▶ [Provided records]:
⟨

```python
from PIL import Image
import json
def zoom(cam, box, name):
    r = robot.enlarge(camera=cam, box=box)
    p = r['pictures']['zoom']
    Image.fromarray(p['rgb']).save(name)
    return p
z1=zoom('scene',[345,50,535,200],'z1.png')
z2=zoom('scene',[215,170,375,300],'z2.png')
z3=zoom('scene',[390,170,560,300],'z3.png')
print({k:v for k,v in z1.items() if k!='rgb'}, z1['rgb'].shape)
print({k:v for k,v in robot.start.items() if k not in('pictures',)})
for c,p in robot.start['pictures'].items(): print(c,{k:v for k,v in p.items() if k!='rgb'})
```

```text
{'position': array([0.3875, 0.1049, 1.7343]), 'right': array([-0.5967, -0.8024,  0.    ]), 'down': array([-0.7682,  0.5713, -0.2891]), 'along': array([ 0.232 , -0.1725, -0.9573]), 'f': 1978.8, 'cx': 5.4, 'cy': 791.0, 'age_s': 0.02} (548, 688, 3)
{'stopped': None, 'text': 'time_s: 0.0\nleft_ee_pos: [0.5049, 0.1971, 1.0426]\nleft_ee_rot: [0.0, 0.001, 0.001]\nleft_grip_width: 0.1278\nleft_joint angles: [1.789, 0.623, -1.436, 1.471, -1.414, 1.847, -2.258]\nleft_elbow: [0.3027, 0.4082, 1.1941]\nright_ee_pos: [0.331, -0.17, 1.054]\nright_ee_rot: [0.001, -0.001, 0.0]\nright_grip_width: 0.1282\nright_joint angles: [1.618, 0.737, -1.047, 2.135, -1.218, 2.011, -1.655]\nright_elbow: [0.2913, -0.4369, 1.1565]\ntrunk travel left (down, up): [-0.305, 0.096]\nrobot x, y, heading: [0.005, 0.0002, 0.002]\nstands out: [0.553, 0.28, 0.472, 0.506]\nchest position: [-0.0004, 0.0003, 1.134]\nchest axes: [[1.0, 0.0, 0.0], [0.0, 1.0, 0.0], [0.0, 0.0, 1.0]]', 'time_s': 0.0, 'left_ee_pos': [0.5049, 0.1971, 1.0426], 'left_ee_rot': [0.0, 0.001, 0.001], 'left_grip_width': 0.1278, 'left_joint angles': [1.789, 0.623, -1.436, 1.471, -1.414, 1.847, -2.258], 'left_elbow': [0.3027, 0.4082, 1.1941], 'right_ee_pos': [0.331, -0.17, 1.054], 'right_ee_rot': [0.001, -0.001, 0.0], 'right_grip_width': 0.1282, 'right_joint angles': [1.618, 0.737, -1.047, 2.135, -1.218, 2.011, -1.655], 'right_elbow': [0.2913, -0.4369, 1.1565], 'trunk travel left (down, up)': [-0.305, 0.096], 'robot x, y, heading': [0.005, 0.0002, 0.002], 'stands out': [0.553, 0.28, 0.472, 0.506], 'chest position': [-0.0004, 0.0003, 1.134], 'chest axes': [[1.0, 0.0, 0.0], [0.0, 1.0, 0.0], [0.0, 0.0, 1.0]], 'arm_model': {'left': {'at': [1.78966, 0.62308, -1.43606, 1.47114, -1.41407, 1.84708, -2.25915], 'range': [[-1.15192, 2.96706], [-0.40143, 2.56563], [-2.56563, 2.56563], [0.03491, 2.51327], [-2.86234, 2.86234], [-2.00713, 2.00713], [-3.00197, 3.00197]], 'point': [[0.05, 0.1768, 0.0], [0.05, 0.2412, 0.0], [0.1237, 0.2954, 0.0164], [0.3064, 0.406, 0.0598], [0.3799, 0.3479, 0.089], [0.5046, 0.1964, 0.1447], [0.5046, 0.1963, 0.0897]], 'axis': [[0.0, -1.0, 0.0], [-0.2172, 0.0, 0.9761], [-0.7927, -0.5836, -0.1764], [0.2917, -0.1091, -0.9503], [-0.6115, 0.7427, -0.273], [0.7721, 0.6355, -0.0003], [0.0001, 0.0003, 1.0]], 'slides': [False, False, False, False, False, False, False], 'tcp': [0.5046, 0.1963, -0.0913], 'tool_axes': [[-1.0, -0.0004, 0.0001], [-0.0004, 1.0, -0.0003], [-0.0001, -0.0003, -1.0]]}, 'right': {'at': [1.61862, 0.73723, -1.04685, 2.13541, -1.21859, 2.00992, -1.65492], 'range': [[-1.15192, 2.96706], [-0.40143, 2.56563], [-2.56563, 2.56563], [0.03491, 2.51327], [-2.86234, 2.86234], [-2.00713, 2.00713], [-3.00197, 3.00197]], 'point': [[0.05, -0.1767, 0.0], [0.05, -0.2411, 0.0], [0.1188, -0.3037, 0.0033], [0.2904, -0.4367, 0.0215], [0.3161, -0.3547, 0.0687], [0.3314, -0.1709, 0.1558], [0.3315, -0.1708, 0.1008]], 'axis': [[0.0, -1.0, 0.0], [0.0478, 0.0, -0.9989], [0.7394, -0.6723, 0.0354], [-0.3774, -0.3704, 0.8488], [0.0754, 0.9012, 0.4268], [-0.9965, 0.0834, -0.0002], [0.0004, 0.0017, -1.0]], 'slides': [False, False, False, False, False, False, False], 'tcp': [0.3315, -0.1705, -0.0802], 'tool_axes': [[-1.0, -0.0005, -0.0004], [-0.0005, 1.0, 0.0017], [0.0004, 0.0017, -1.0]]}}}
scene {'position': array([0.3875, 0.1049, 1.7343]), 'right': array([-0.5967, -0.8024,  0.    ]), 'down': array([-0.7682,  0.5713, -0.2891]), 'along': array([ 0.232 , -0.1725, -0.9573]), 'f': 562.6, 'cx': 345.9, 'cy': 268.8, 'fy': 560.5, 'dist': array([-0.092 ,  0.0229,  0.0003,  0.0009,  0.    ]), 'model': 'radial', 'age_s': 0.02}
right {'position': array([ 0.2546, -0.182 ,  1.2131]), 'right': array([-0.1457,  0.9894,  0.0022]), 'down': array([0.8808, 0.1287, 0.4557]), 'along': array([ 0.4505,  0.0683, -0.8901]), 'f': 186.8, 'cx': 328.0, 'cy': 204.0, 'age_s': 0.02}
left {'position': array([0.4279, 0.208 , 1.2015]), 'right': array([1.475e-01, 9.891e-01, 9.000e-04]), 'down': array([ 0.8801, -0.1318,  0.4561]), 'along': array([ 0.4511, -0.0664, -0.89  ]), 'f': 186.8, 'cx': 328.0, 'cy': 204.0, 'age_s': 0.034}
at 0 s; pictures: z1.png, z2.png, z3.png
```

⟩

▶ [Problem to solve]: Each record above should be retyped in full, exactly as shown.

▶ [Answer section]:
```python
from PIL import Image
import json
def zoom(cam, box, name):
    r = robot.enlarge(camera=cam, box=box)
    p = r['pictures']['zoom']
    Image.fromarray(p['rgb']).save(name)
    return p
z1=zoom('scene',[345,50,535,200],'z1.png')
z2=zoom('scene',[215,170,375,300],'z2.png')
z3=zoom('scene',[390,170,560,300],'z3.png')
print({k:v for k,v in z1.items() if k!='rgb'}, z1['rgb'].shape)
print({k:v for k,v in robot.start.items() if k not in('pictures',)})
for c,p in robot.start['pictures'].items(): print(c,{k:v for k,v in p.items() if k!='rgb'})
```

```text
{'position': array([0.3875, 0.1049, 1.7343]), 'right': array([-0.5967, -0.8024,  0.    ]), 'down': array([-0.7682,  0.5713, -0.2891]), 'along': array([ 0.232 , -0.1725, -0.9573]), 'f': 1978.8, 'cx': 5.4, 'cy': 791.0, 'age_s': 0.02} (548, 688, 3)
{'stopped': None, 'text': 'time_s: 0.0\nleft_ee_pos: [0.5049, 0.1971, 1.0426]\nleft_ee_rot: [0.0, 0.001, 0.001]\nleft_grip_width: 0.1278\nleft_joint angles: [1.789, 0.623, -1.436, 1.471, -1.414, 1.847, -2.258]\nleft_elbow: [0.3027, 0.4082, 1.1941]\nright_ee_pos: [0.331, -0.17, 1.054]\nright_ee_rot: [0.001, -0.001, 0.0]\nright_grip_width: 0.1282\nright_joint angles: [1.618, 0.737, -1.047, 2.135, -1.218, 2.011, -1.655]\nright_elbow: [0.2913, -0.4369, 1.1565]\ntrunk travel left (down, up): [-0.305, 0.096]\nrobot x, y, heading: [0.005, 0.0002, 0.002]\nstands out: [0.553, 0.28, 0.472, 0.506]\nchest position: [-0.0004, 0.0003, 1.134]\nchest axes: [[1.0, 0.0, 0.0], [0.0, 1.0, 0.0], [0.0, 0.0, 1.0]]', 'time_s': 0.0, 'left_ee_pos': [0.5049, 0.1971, 1.0426], 'left_ee_rot': [0.0, 0.001, 0.001], 'left_grip_width': 0.1278, 'left_joint angles': [1.789, 0.623, -1.436, 1.471, -1.414, 1.847, -2.258], 'left_elbow': [0.3027, 0.4082, 1.1941], 'right_ee_pos': [0.331, -0.17, 1.054], 'right_ee_rot': [0.001, -0.001, 0.0], 'right_grip_width': 0.1282, 'right_joint angles': [1.618, 0.737, -1.047, 2.135, -1.218, 2.011, -1.655], 'right_elbow': [0.2913, -0.4369, 1.1565], 'trunk travel left (down, up)': [-0.305, 0.096], 'robot x, y, heading': [0.005, 0.0002, 0.002], 'stands out': [0.553, 0.28, 0.472, 0.506], 'chest position': [-0.0004, 0.0003, 1.134], 'chest axes': [[1.0, 0.0, 0.0], [0.0, 1.0, 0.0], [0.0, 0.0, 1.0]], 'arm_model': {'left': {'at': [1.78966, 0.62308, -1.43606, 1.47114, -1.41407, 1.84708, -2.25915], 'range': [[-1.15192, 2.96706], [-0.40143, 2.56563], [-2.56563, 2.56563], [0.03491, 2.51327], [-2.86234, 2.86234], [-2.00713, 2.00713], [-3.00197, 3.00197]], 'point': [[0.05, 0.1768, 0.0], [0.05, 0.2412, 0.0], [0.1237, 0.2954, 0.0164], [0.3064, 0.406, 0.0598], [0.3799, 0.3479, 0.089], [0.5046, 0.1964, 0.1447], [0.5046, 0.1963, 0.0897]], 'axis': [[0.0, -1.0, 0.0], [-0.2172, 0.0, 0.9761], [-0.7927, -0.5836, -0.1764], [0.2917, -0.1091, -0.9503], [-0.6115, 0.7427, -0.273], [0.7721, 0.6355, -0.0003], [0.0001, 0.0003, 1.0]], 'slides': [False, False, False, False, False, False, False], 'tcp': [0.5046, 0.1963, -0.0913], 'tool_axes': [[-1.0, -0.0004, 0.0001], [-0.0004, 1.0, -0.0003], [-0.0001, -0.0003, -1.0]]}, 'right': {'at': [1.61862, 0.73723, -1.04685, 2.13541, -1.21859, 2.00992, -1.65492], 'range': [[-1.15192, 2.96706], [-0.40143, 2.56563], [-2.56563, 2.56563], [0.03491, 2.51327], [-2.86234, 2.86234], [-2.00713, 2.00713], [-3.00197, 3.00197]], 'point': [[0.05, -0.1767, 0.0], [0.05, -0.2411, 0.0], [0.1188, -0.3037, 0.0033], [0.2904, -0.4367, 0.0215], [0.3161, -0.3547, 0.0687], [0.3314, -0.1709, 0.1558], [0.3315, -0.1708, 0.1008]], 'axis': [[0.0, -1.0, 0.0], [0.0478, 0.0, -0.9989], [0.7394, -0.6723, 0.0354], [-0.3774, -0.3704, 0.8488], [0.0754, 0.9012, 0.4268], [-0.9965, 0.0834, -0.0002], [0.0004, 0.0017, -1.0]], 'slides': [False, False, False, False, False, False, False], 'tcp': [0.3315, -0.1705, -0.0802], 'tool_axes': [[-1.0, -0.0005, -0.0004], [-0.0005, 1.0, 0.0017], [0.0004, 0.0017, -1.0]]}}}
scene {'position': array([0.3875, 0.1049, 1.7343]), 'right': array([-0.5967, -0.8024,  0.    ]), 'down': array([-0.7682,  0.5713, -0.2891]), 'along': array([ 0.232 , -0.1725, -0.9573]), 'f': 562.6, 'cx': 345.9, 'cy': 268.8, 'fy': 560.5, 'dist': array([-0.092 ,  0.0229,  0.0003,  0.0009,  0.    ]), 'model': 'radial', 'age_s': 0.02}
right {'position': array([ 0.2546, -0.182 ,  1.2131]), 'right': array([-0.1457,  0.9894,  0.0022]), 'down': array([0.8808, 0.1287, 0.4557]), 'along': array([ 0.4505,  0.0683, -0.8901]), 'f': 186.8, 'cx': 328.0, 'cy': 204.0, 'age_s': 0.02}
left {'position': array([0.4279, 0.208 , 1.2015]), 'right': array([1.475e-01, 9.891e-01, 9.000e-04]), 'down': array([ 0.8801, -0.1318,  0.4561]), 'along': array([ 0.4511, -0.0664, -0.89  ]), 'f': 186.8, 'cx': 328.0, 'cy': 204.0, 'age_s': 0.034}
at 0 s; pictures: z1.png, z2.png, z3.png
```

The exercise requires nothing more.